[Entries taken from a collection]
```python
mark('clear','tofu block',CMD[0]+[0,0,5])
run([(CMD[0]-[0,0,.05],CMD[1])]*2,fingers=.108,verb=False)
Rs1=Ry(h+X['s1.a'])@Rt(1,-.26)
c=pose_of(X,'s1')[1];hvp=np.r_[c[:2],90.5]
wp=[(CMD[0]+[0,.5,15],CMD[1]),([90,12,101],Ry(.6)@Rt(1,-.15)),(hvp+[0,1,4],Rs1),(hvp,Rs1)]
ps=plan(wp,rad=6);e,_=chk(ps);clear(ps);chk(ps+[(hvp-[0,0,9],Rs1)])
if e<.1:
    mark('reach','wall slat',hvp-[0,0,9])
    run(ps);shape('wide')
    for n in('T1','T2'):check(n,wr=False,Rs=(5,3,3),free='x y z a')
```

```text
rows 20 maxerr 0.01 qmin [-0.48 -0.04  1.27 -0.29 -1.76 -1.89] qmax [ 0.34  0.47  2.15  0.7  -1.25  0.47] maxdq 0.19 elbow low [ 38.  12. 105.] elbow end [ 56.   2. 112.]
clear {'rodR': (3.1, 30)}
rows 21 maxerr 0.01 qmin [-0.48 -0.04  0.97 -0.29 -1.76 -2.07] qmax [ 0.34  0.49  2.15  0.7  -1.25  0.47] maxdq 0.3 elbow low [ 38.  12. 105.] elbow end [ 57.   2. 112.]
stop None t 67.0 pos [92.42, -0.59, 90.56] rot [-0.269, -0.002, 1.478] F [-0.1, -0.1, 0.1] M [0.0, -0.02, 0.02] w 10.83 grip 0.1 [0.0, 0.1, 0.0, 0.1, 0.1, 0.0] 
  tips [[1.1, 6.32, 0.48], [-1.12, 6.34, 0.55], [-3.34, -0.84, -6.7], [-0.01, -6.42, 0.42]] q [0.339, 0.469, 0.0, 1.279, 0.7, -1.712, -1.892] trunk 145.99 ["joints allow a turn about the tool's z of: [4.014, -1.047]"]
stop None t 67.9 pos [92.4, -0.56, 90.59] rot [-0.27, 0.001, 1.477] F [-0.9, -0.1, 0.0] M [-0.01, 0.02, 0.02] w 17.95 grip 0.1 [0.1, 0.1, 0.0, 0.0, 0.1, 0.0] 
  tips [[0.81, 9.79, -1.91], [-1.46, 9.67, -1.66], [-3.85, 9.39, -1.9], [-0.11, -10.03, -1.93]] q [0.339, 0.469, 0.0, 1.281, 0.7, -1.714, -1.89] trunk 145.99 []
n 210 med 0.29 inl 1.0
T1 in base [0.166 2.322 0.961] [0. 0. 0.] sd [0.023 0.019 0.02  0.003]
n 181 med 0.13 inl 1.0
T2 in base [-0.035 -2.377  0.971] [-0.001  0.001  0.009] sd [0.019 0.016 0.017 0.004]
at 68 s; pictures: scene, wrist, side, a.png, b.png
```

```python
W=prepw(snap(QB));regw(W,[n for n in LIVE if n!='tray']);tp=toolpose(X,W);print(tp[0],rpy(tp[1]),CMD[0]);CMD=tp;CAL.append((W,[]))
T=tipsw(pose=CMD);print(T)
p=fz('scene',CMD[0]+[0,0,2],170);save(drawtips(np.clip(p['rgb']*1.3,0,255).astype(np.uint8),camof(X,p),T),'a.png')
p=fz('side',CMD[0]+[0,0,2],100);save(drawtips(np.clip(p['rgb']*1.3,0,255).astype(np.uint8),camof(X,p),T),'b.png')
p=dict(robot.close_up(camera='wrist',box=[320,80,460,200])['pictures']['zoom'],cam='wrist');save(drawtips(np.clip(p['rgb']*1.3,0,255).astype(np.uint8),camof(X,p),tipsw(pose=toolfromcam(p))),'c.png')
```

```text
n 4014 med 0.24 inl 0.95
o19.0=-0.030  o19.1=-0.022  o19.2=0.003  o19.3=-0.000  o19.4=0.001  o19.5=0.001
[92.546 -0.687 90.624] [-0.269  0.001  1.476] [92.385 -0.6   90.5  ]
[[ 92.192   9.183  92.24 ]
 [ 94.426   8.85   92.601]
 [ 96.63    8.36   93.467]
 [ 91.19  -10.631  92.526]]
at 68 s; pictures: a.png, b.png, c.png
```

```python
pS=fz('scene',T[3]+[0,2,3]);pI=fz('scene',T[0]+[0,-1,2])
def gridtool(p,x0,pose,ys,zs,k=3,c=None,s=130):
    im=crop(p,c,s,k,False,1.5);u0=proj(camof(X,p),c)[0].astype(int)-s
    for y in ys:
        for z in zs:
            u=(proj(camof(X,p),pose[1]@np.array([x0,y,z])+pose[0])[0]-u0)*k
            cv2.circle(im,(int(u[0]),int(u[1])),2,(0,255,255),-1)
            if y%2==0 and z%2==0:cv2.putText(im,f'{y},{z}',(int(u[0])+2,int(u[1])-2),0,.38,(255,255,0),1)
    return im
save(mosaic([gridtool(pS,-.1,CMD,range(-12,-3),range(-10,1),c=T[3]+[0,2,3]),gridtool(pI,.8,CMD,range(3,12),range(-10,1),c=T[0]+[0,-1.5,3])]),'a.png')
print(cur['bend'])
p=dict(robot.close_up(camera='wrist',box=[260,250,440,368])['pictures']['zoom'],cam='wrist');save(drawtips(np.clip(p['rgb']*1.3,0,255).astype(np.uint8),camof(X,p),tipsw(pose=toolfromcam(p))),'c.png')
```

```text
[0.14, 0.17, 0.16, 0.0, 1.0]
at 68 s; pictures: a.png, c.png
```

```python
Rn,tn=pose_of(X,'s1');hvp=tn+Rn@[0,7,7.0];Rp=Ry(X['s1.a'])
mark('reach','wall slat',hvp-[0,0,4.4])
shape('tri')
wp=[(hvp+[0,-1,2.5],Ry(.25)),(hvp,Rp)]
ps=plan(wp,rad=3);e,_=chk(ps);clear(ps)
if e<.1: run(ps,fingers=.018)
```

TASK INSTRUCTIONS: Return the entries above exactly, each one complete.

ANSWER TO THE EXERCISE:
```python
mark('clear','tofu block',CMD[0]+[0,0,5])
run([(CMD[0]-[0,0,.05],CMD[1])]*2,fingers=.108,verb=False)
Rs1=Ry(h+X['s1.a'])@Rt(1,-.26)
c=pose_of(X,'s1')[1];hvp=np.r_[c[:2],90.5]
wp=[(CMD[0]+[0,.5,15],CMD[1]),([90,12,101],Ry(.6)@Rt(1,-.15)),(hvp+[0,1,4],Rs1),(hvp,Rs1)]
ps=plan(wp,rad=6);e,_=chk(ps);clear(ps);chk(ps+[(hvp-[0,0,9],Rs1)])
if e<.1:
    mark('reach','wall slat',hvp-[0,0,9])
    run(ps);shape('wide')
    for n in('T1','T2'):check(n,wr=False,Rs=(5,3,3),free='x y z a')
```

```text
rows 20 maxerr 0.01 qmin [-0.48 -0.04  1.27 -0.29 -1.76 -1.89] qmax [ 0.34  0.47  2.15  0.7  -1.25  0.47] maxdq 0.19 elbow low [ 38.  12. 105.] elbow end [ 56.   2. 112.]
clear {'rodR': (3.1, 30)}
rows 21 maxerr 0.01 qmin [-0.48 -0.04  0.97 -0.29 -1.76 -2.07] qmax [ 0.34  0.49  2.15  0.7  -1.25  0.47] maxdq 0.3 elbow low [ 38.  12. 105.] elbow end [ 57.   2. 112.]
stop None t 67.0 pos [92.42, -0.59, 90.56] rot [-0.269, -0.002, 1.478] F [-0.1, -0.1, 0.1] M [0.0, -0.02, 0.02] w 10.83 grip 0.1 [0.0, 0.1, 0.0, 0.1, 0.1, 0.0] 
  tips [[1.1, 6.32, 0.48], [-1.12, 6.34, 0.55], [-3.34, -0.84, -6.7], [-0.01, -6.42, 0.42]] q [0.339, 0.469, 0.0, 1.279, 0.7, -1.712, -1.892] trunk 145.99 ["joints allow a turn about the tool's z of: [4.014, -1.047]"]
stop None t 67.9 pos [92.4, -0.56, 90.59] rot [-0.27, 0.001, 1.477] F [-0.9, -0.1, 0.0] M [-0.01, 0.02, 0.02] w 17.95 grip 0.1 [0.1, 0.1, 0.0, 0.0, 0.1, 0.0] 
  tips [[0.81, 9.79, -1.91], [-1.46, 9.67, -1.66], [-3.85, 9.39, -1.9], [-0.11, -10.03, -1.93]] q [0.339, 0.469, 0.0, 1.281, 0.7, -1.714, -1.89] trunk 145.99 []
n 210 med 0.29 inl 1.0
T1 in base [0.166 2.322 0.961] [0. 0. 0.] sd [0.023 0.019 0.02  0.003]
n 181 med 0.13 inl 1.0
T2 in base [-0.035 -2.377  0.971] [-0.001  0.001  0.009] sd [0.019 0.016 0.017 0.004]
at 68 s; pictures: scene, wrist, side, a.png, b.png
```

```python
W=prepw(snap(QB));regw(W,[n for n in LIVE if n!='tray']);tp=toolpose(X,W);print(tp[0],rpy(tp[1]),CMD[0]);CMD=tp;CAL.append((W,[]))
T=tipsw(pose=CMD);print(T)
p=fz('scene',CMD[0]+[0,0,2],170);save(drawtips(np.clip(p['rgb']*1.3,0,255).astype(np.uint8),camof(X,p),T),'a.png')
p=fz('side',CMD[0]+[0,0,2],100);save(drawtips(np.clip(p['rgb']*1.3,0,255).astype(np.uint8),camof(X,p),T),'b.png')
p=dict(robot.close_up(camera='wrist',box=[320,80,460,200])['pictures']['zoom'],cam='wrist');save(drawtips(np.clip(p['rgb']*1.3,0,255).astype(np.uint8),camof(X,p),tipsw(pose=toolfromcam(p))),'c.png')
```

```text
n 4014 med 0.24 inl 0.95
o19.0=-0.030  o19.1=-0.022  o19.2=0.003  o19.3=-0.000  o19.4=0.001  o19.5=0.001
[92.546 -0.687 90.624] [-0.269  0.001  1.476] [92.385 -0.6   90.5  ]
[[ 92.192   9.183  92.24 ]
 [ 94.426   8.85   92.601]
 [ 96.63    8.36   93.467]
 [ 91.19  -10.631  92.526]]
at 68 s; pictures: a.png, b.png, c.png
```

```python
pS=fz('scene',T[3]+[0,2,3]);pI=fz('scene',T[0]+[0,-1,2])
def gridtool(p,x0,pose,ys,zs,k=3,c=None,s=130):
    im=crop(p,c,s,k,False,1.5);u0=proj(camof(X,p),c)[0].astype(int)-s
    for y in ys:
        for z in zs:
            u=(proj(camof(X,p),pose[1]@np.array([x0,y,z])+pose[0])[0]-u0)*k
            cv2.circle(im,(int(u[0]),int(u[1])),2,(0,255,255),-1)
            if y%2==0 and z%2==0:cv2.putText(im,f'{y},{z}',(int(u[0])+2,int(u[1])-2),0,.38,(255,255,0),1)
    return im
save(mosaic([gridtool(pS,-.1,CMD,range(-12,-3),range(-10,1),c=T[3]+[0,2,3]),gridtool(pI,.8,CMD,range(3,12),range(-10,1),c=T[0]+[0,-1.5,3])]),'a.png')
print(cur['bend'])
p=dict(robot.close_up(camera='wrist',box=[260,250,440,368])['pictures']['zoom'],cam='wrist');save(drawtips(np.clip(p['rgb']*1.3,0,255).astype(np.uint8),camof(X,p),tipsw(pose=toolfromcam(p))),'c.png')
```

```text
[0.14, 0.17, 0.16, 0.0, 1.0]
at 68 s; pictures: a.png, c.png
```

```python
Rn,tn=pose_of(X,'s1');hvp=tn+Rn@[0,7,7.0];Rp=Ry(X['s1.a'])
mark('reach','wall slat',hvp-[0,0,4.4])
shape('tri')
wp=[(hvp+[0,-1,2.5],Ry(.25)),(hvp,Rp)]
ps=plan(wp,rad=3);e,_=chk(ps);clear(ps)
if e<.1: run(ps,fingers=.018)
```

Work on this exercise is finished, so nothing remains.